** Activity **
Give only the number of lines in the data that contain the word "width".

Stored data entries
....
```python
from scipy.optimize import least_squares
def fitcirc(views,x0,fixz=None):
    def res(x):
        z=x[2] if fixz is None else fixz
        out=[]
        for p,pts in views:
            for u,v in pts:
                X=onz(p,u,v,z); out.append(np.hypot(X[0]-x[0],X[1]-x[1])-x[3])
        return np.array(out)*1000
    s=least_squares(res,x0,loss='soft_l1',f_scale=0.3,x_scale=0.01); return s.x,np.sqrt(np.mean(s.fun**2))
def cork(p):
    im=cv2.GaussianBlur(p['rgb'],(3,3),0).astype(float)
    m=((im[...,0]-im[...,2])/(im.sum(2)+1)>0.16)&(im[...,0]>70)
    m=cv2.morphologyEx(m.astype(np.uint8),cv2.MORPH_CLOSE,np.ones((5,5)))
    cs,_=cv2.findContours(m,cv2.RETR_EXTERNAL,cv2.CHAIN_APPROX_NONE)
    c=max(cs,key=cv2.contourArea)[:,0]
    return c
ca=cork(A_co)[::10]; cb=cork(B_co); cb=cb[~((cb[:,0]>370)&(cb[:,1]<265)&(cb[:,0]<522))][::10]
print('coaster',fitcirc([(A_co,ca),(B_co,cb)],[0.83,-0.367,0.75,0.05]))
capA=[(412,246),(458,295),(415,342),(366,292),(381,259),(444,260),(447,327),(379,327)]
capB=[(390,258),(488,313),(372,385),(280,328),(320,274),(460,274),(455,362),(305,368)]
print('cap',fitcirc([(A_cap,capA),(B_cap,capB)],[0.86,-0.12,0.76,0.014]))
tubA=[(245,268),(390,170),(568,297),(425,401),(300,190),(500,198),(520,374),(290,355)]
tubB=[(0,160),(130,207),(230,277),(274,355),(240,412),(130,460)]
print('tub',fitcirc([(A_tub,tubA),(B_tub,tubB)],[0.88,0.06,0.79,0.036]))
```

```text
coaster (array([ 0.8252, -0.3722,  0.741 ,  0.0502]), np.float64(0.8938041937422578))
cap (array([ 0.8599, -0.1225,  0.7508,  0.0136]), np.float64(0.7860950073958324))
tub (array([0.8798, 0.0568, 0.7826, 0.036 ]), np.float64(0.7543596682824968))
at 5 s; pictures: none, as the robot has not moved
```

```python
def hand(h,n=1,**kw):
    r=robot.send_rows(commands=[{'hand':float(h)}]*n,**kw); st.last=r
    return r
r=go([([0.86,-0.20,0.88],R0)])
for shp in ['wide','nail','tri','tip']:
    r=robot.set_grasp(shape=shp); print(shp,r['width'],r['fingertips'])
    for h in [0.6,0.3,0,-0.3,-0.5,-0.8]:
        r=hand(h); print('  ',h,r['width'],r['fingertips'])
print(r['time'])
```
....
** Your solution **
2